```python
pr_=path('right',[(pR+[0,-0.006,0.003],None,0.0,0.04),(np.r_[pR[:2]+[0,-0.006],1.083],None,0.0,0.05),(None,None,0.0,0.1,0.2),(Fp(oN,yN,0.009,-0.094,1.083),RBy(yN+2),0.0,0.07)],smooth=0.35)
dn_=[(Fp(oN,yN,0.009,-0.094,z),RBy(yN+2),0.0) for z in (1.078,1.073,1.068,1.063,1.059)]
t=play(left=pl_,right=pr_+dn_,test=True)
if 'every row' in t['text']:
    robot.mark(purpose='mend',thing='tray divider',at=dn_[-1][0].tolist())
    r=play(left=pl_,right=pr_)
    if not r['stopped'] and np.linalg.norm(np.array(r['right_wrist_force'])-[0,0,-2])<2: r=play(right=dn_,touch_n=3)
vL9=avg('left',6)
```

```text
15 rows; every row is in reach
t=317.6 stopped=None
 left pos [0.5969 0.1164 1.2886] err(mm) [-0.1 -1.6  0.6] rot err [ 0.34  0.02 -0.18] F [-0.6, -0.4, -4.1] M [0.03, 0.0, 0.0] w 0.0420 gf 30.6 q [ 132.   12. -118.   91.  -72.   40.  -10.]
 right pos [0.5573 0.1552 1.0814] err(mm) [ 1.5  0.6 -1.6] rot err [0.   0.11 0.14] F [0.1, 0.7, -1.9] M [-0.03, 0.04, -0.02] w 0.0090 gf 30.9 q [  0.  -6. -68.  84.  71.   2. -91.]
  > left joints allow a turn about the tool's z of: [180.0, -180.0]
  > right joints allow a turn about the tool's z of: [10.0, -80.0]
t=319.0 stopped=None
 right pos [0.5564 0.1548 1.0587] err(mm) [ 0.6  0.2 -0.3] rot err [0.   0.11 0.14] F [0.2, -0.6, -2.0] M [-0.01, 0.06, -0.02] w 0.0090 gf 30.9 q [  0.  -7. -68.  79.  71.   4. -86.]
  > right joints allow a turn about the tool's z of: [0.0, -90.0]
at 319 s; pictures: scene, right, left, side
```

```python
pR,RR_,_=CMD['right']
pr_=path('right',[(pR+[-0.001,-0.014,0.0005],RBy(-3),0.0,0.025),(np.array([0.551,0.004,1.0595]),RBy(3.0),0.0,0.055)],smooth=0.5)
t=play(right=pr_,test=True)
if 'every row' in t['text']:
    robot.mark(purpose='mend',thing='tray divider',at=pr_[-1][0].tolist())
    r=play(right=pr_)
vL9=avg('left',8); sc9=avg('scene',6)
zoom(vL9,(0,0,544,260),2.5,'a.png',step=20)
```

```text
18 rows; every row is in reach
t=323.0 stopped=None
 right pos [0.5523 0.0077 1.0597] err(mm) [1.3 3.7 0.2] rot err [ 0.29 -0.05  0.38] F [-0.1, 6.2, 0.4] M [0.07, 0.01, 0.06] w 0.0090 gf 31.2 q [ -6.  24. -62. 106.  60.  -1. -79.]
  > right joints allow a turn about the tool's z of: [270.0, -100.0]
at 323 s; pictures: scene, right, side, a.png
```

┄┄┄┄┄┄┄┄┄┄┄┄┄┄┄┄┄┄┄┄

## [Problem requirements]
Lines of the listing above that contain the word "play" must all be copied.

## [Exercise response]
t=play(left=pl_,right=pr_+dn_,test=True)
    r=play(left=pl_,right=pr_)
    if not r['stopped'] and np.linalg.norm(np.array(r['right_wrist_force'])-[0,0,-2])<2: r=play(right=dn_,touch_n=3)
t=play(right=pr_,test=True)
    r=play(right=pr_)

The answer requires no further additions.